Today, Le Monde has a
long article on the Institut Gustave Roussy, the main center for cancer treatment in France. It's an emotional rollercoaster to read it, but not as much as the
second article alongside it, which is about the center for children diseases within the Institute, where my son has spent quite a bit of time in the past 18 months. Our doctor, Jacques Grill, is interviewed, and I take this opportunity to salute him.
The Google translation of that article is oddly easy to understand, with an added note of poetry which is fitting, I think.
It concludes with the words I used in the title, a literal translation of "un pied de nez à la maladie" (thumbing your nose to disease).
Read it (I have copied the google translation below, with very slight edits), and don't forget to enjoy life.
Delicate treatment of the children and their families
One does not penetrate to the 9th floor of the Institute Gustave-Roussy (IGR) without a certain apprehension. Cancer is an unjust disease, but when this injustice strikes children, the pain and the distress often exceed the words. The department of pediatry is however all but a sad place: the drawings of children paper the walls, the toys encumber the corridor, the families which discuss around a coffee, the service holds as much the place of life as of the unit of care. With a decency, like a reserve, which reigns here more still than in the remainder of the hospital.
First European center of paediatric oncology, the service accomodated nearly 1 900 children in 2005, consultation, hospital of day or for a prolonged hospitalization. Extremely rare diseases, cancers of the child are cured in 75 % of the cases, but this proportion is weaker with the IGR, which receives the most critical cases. Here, the assumption of responsibility of the child falls under the accompaniment of all the family. "Nobody can suppose in the way in which a relative can react vis-a-vis the disease , explains Doctor Olivier Hartmann, head of service. Some will be rolled, others between-will tear, but the majority will find resources extraordinary to support their child."
Often, the mothers force the respect. Like Veronique, mom of Tuanaki, arrived urgently from Tahiti with an inflated belly due to a very advanced tumour with the stomach. Engaged in a race speed with cancer, Tuanaki already followed two cures of chemotherapy, which it answered well. "the treatment must be fast to destroy the most tumoral cell , explains Veronique, by cherishing the head of his/her son. If all occurs well, we will be able to set out again in June." Very tired, the young woman does not let anything show through with her child. "It is necessary to be very patient for Tuanaki because the disease made irritable, him which was very câlin. And then, it suffers much from separation from with his father who had to go back to Tahiti for work."

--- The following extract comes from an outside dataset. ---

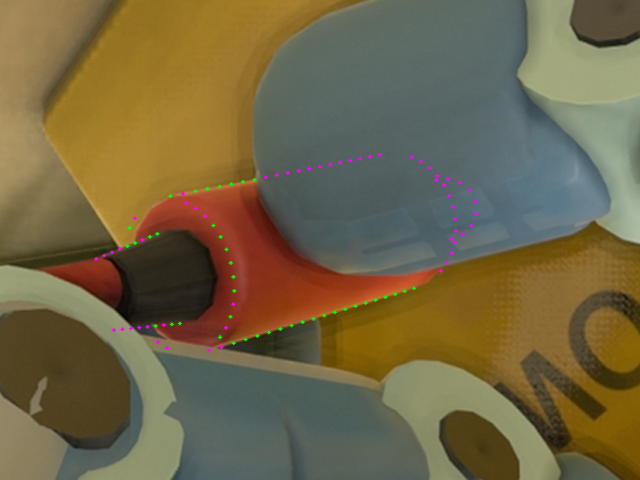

The treatments, which last between four and eighteen months, upset the family lives deeply. It is necessary to be organized to take turns near his child, to face the financial problems thus generated. The team thus puts all works about it to decrease times of hospitalization and to make so that the children continue their residence treatment. " the parents must quickly know to locate the clinical signs and to learn with on taking care the treatments , explains Pascale Usubelli, head nurse. We share to the maximum our knowledge with them to decrease to them worry."

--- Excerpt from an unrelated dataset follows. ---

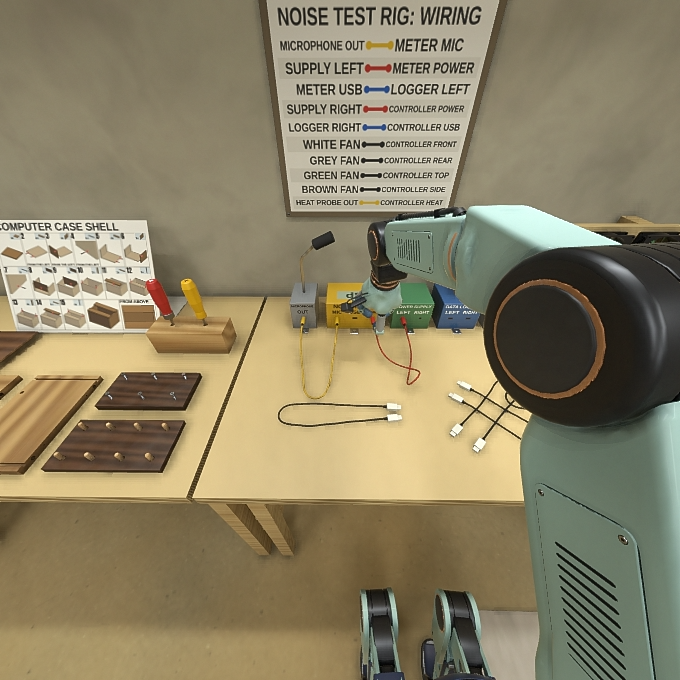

It is often impossible when the disease worsens. With an extreme delicacy, Doctor Jacques Grill, specialist in the cerebral tumours of the child, receive Damien and his parents in consultation. Damien A 24 years, has suffered for several years from a cancer become metastasic. For a few days, it has presented symptoms (crispations of the face, jumpings of the chin) which make think of an epilepsy. His/her father and his mother seek a reason not to despair. Jacques Grill does not hide to them that the new treatment "will be certainly long" . The atmosphere has the heaviness of lead. Damien flickers of the eyes. His/her mother takes the hand to him.
By contrast, the small patient who succeeds to him is a sunbeam. Kathleen, 3 years, small braids and air mutineer, has a tumour of less than 2 cm in diameter in the center of the brain, the not very evolutionary shape of cancer. No one would never have known anything of it if the tumour had not weighed on its pituitary gland, starting a beginning of puberty. In its case, there are nothing to make, Kathleen takes just a treatment which slows down its puberty.
" Today, it is super , smiles Dr. Grill, one does not want to annoy it with an intervention which could be dangerous. Its tumour will certainly not grow bigger and it will live normally with it." Kathleen hums a song while listening to it. It sets out again with bell-foot with its mom, like a splendid foot of nose to the disease.